By Zhang Mengying
Investing.com – The dollar was down on Monday morning in Asia over recession fears following weakening U.S. consumer confidence.
The U.S. Dollar Index that tracks the greenback against a basket of other currencies edged down 0.20% to 103.98 by 1:32 AM ET (5:32 AM GMT).
The USD/JPY pair fell 0.28% to 134.79.
U.S. University of Michigan consumer sentiment released on Friday showed that consumer confidence was at a record low in June, prompting investors’ bets on U.S. interest rate hikes.

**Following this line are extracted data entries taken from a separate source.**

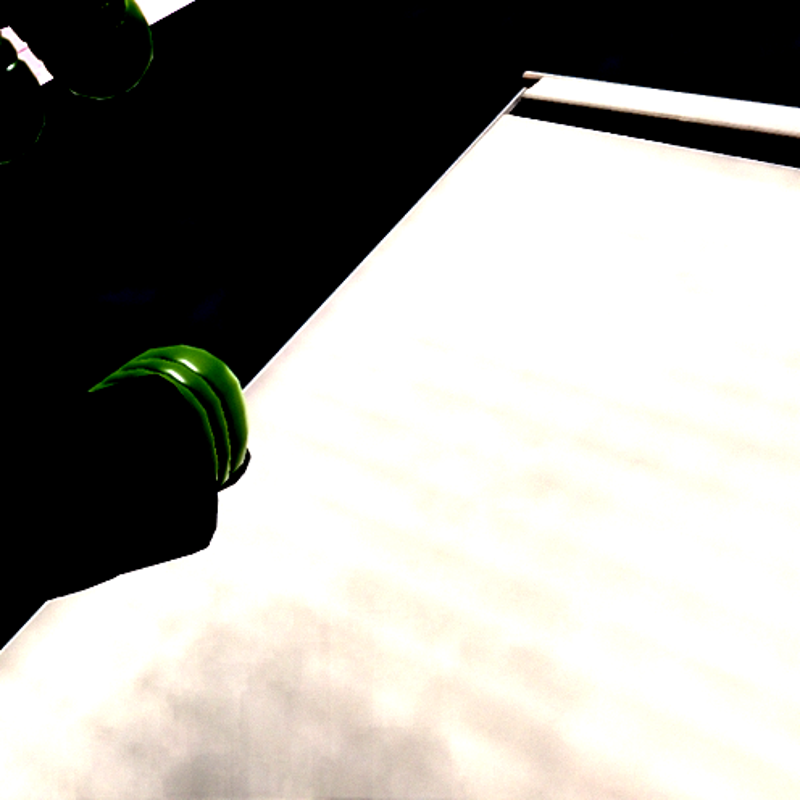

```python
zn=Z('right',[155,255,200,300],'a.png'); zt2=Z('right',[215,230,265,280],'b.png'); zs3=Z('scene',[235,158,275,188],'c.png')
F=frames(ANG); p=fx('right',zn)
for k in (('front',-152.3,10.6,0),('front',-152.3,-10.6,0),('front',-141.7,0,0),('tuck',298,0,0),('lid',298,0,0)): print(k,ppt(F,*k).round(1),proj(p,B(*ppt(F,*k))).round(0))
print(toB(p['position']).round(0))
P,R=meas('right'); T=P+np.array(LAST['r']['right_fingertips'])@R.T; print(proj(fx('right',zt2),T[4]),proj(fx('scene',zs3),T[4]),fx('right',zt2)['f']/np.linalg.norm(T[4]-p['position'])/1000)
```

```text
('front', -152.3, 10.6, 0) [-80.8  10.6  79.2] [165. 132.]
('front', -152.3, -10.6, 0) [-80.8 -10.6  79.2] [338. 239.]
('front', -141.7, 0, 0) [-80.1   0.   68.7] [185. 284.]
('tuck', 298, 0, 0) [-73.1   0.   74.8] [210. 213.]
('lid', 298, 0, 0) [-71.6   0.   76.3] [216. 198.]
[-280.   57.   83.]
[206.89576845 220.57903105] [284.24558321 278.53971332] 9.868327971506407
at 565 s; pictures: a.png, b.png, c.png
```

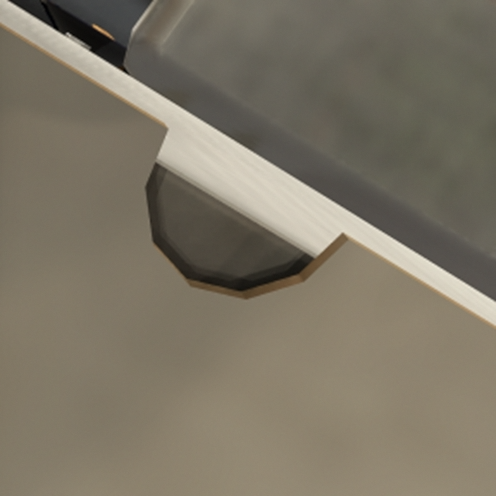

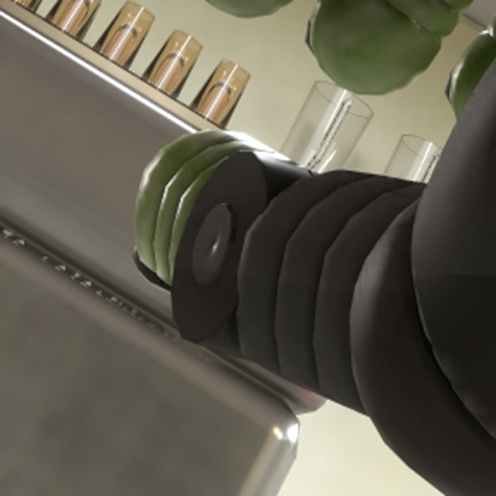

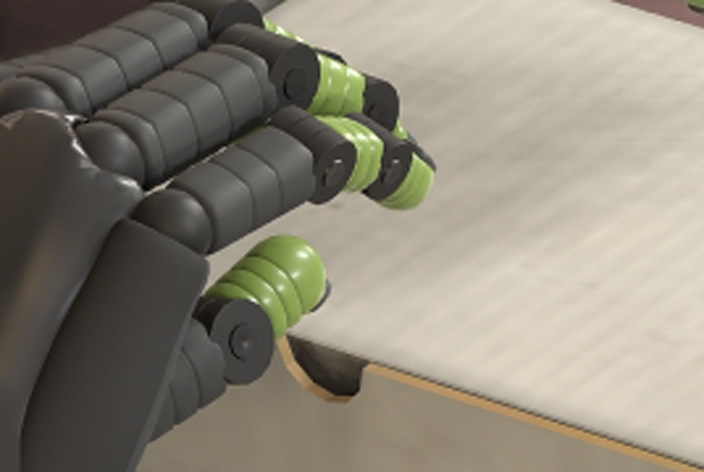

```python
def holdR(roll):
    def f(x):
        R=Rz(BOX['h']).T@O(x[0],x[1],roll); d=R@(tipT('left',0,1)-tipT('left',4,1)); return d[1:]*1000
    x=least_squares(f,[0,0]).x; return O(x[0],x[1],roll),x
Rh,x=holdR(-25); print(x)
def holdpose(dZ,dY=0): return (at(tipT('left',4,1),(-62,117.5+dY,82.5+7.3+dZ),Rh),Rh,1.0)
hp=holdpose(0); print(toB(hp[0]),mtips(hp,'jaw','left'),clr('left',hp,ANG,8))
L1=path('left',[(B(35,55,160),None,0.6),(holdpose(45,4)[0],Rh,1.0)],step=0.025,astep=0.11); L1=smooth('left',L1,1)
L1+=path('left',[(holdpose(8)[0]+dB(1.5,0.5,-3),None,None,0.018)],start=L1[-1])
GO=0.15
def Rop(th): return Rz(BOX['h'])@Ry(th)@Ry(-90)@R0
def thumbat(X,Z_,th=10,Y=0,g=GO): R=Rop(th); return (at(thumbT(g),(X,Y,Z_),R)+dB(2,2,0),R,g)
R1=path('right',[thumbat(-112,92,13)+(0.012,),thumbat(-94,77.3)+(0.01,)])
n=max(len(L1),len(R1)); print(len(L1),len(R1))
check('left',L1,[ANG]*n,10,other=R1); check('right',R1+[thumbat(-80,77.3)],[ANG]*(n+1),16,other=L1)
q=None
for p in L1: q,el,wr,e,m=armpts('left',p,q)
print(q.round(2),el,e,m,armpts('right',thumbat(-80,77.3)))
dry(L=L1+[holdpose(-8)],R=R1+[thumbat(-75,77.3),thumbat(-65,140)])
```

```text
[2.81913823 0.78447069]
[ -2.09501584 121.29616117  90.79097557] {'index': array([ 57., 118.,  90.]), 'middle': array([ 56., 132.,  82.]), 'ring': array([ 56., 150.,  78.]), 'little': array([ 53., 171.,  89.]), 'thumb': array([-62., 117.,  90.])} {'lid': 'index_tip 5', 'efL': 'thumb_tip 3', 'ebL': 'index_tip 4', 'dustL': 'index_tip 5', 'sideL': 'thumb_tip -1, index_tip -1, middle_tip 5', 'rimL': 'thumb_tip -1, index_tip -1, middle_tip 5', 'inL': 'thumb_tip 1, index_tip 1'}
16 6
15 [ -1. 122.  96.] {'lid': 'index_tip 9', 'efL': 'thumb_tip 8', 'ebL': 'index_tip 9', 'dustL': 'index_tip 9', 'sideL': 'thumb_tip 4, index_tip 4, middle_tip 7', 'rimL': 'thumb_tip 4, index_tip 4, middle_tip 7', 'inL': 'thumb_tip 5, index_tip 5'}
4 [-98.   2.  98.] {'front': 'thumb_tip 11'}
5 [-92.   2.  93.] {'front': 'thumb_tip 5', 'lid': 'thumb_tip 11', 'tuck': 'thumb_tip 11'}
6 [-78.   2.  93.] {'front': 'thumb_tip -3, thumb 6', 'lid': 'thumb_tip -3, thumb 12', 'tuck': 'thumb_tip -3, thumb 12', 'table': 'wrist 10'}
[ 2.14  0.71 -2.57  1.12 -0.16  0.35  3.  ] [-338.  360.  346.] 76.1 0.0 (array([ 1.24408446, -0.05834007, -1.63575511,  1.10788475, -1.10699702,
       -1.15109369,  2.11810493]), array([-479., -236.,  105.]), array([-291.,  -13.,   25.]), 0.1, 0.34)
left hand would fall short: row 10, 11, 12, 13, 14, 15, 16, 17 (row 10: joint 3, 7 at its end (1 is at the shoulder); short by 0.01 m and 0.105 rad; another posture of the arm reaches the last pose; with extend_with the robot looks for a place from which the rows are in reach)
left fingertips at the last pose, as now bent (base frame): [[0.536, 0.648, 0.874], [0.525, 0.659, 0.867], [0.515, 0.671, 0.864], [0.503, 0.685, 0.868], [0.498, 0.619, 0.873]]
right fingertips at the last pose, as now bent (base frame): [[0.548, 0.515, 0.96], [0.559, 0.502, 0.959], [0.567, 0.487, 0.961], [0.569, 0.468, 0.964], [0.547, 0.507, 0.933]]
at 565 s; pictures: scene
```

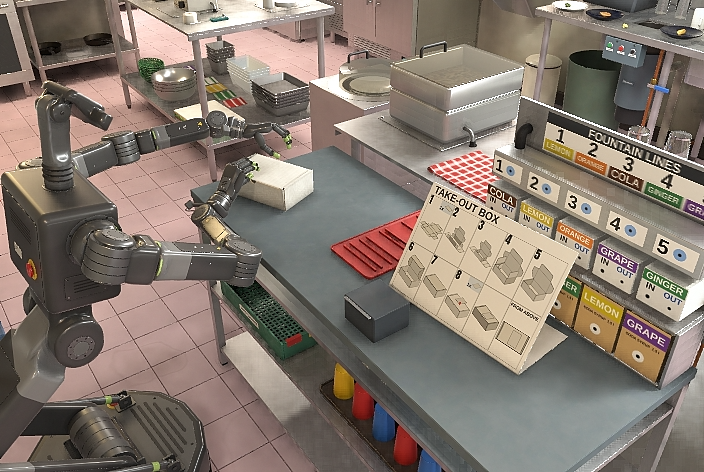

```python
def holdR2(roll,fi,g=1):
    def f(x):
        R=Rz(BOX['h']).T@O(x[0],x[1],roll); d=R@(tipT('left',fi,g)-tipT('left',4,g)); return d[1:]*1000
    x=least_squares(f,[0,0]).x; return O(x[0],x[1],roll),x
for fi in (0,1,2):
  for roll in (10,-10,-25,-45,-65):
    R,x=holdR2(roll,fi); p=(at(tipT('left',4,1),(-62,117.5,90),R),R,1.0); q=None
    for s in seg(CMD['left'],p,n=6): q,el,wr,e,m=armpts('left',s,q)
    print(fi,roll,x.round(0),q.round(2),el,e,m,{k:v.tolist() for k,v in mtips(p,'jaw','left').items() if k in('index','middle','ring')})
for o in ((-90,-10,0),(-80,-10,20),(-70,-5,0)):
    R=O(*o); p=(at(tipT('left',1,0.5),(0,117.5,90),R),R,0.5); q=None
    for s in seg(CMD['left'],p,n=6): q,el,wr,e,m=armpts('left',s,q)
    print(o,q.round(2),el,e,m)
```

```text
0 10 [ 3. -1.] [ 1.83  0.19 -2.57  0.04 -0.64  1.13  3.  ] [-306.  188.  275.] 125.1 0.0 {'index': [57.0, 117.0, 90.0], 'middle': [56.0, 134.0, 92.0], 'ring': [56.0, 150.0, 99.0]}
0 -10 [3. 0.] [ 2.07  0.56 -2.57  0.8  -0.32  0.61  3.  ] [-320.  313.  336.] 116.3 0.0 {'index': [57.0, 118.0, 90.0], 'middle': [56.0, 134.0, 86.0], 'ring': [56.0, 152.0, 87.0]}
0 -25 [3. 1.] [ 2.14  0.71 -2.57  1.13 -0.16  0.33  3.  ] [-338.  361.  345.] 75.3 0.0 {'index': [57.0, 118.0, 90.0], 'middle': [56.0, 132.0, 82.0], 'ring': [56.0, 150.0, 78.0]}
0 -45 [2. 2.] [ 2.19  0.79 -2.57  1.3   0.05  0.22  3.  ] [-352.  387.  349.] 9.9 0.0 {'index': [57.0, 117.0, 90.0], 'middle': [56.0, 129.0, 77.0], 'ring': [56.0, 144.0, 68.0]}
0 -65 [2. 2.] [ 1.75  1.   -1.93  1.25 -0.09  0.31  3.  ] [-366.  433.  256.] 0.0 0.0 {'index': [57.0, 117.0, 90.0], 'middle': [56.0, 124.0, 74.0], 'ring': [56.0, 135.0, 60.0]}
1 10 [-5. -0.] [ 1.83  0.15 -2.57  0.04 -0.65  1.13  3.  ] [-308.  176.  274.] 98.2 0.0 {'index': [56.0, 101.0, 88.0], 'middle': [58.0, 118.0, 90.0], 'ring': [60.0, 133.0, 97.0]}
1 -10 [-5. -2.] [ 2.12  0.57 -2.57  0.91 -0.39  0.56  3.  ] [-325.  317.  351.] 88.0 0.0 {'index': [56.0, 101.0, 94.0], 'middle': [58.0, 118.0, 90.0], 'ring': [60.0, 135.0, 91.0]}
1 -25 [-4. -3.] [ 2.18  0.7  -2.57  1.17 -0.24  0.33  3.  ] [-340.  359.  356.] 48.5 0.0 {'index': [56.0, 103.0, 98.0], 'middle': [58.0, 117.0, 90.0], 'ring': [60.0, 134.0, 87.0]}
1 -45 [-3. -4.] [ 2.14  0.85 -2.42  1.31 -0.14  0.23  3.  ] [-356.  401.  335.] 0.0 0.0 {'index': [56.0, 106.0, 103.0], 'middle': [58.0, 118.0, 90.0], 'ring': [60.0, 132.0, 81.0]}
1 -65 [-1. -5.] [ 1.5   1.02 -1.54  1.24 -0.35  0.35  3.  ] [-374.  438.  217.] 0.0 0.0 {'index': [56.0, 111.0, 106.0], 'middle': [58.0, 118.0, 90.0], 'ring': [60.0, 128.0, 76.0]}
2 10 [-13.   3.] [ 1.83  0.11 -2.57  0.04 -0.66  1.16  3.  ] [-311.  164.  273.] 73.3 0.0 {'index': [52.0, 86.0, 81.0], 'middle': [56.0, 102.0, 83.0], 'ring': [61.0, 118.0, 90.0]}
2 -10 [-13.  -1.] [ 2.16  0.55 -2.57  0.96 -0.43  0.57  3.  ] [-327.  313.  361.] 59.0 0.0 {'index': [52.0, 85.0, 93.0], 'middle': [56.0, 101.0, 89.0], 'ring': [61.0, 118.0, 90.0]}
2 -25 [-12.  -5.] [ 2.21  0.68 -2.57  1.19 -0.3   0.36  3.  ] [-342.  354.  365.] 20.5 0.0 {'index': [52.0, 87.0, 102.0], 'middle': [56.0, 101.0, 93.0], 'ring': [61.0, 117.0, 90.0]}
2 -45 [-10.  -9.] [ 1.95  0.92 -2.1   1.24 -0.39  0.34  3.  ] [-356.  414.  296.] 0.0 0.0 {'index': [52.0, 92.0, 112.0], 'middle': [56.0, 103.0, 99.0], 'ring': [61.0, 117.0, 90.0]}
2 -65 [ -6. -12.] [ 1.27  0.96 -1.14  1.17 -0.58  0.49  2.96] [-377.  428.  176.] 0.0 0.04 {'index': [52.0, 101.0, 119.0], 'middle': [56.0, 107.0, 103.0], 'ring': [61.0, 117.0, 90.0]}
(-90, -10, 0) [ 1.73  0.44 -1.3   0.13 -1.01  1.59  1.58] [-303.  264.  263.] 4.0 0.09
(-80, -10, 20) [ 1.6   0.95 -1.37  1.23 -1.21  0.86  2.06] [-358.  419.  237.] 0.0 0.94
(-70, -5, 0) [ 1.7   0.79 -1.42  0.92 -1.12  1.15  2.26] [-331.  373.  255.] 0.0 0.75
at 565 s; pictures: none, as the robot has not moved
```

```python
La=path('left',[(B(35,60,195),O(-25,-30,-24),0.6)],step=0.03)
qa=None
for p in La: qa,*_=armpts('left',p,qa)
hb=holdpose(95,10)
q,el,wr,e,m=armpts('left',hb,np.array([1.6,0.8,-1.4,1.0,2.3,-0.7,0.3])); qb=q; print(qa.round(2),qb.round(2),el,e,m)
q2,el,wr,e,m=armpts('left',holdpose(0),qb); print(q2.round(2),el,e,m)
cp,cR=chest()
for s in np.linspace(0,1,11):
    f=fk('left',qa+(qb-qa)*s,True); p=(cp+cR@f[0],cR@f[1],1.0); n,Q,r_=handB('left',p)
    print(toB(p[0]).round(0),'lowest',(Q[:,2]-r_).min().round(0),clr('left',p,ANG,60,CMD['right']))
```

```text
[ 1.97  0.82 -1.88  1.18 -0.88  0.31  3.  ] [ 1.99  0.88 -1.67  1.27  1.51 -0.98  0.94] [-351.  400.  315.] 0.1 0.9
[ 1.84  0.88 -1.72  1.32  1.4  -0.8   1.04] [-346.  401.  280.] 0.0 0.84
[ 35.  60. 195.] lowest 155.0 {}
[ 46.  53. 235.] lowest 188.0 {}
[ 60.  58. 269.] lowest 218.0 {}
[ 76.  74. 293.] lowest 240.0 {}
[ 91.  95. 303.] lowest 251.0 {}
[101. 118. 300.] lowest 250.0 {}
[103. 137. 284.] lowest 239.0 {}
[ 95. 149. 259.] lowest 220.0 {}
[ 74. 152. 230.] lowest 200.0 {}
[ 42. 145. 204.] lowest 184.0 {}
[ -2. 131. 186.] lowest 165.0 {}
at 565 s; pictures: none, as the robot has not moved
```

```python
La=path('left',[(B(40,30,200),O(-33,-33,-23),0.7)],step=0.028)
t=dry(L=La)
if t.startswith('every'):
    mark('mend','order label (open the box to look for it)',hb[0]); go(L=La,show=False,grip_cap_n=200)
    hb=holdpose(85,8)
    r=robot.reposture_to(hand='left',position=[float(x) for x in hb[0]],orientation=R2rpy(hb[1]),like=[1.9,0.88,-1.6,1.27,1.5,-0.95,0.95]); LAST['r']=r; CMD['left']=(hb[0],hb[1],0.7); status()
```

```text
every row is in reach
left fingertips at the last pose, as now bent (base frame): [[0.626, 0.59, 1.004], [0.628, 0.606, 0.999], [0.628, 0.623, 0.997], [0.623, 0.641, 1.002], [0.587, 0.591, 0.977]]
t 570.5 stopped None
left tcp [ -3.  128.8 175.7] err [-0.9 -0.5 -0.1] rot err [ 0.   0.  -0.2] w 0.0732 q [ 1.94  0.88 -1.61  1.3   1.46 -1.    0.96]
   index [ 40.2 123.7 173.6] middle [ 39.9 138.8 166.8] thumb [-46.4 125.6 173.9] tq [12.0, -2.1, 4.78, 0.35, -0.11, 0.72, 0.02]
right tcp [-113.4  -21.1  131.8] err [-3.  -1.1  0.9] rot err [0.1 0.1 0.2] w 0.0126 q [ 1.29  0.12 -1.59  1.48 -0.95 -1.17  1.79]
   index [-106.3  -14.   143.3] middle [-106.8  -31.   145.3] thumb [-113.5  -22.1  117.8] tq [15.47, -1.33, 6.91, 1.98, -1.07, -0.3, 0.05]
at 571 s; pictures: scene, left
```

For monetary policy moves, the U.S. Federal Reserve Bank of San Francisco President Mary Daly said on Friday that she supports another 75 basis-point interest rate hike in July while Fed Bank of St. Louis President James Bullard said fears of a U.S. recession are overblown.
“There’s a feeling that things aren’t as bad as we thought they were going to be,” Pepper International founder Carol Pepper told Bloomberg. Pepper added, “there’s a hope that perhaps we’ve oversold, perhaps there’s not going to be a recession.”
“The dollar tends to rise when people worry about a global recession,” Commonwealth Bank of Australia (OTC: CMWAY ) strategist Joe Capurso told Reuters.
Investors now also shift their focus to the Group of Seven (G7) leaders' meeting. The leaders plan to leaders plan to offer indefinite support to Ukraine for its defense against Russia’s invasion. The U.S., UK, Japan, and Canada also plan to announce a ban on new gold imports from Russia during the G7 summit.
In Asia Pacific, China’s purchasing managers index is due on Thursday, which could provide a clue on the world’s second-largest economy’s economic rebound path after COVID-19 disruptions.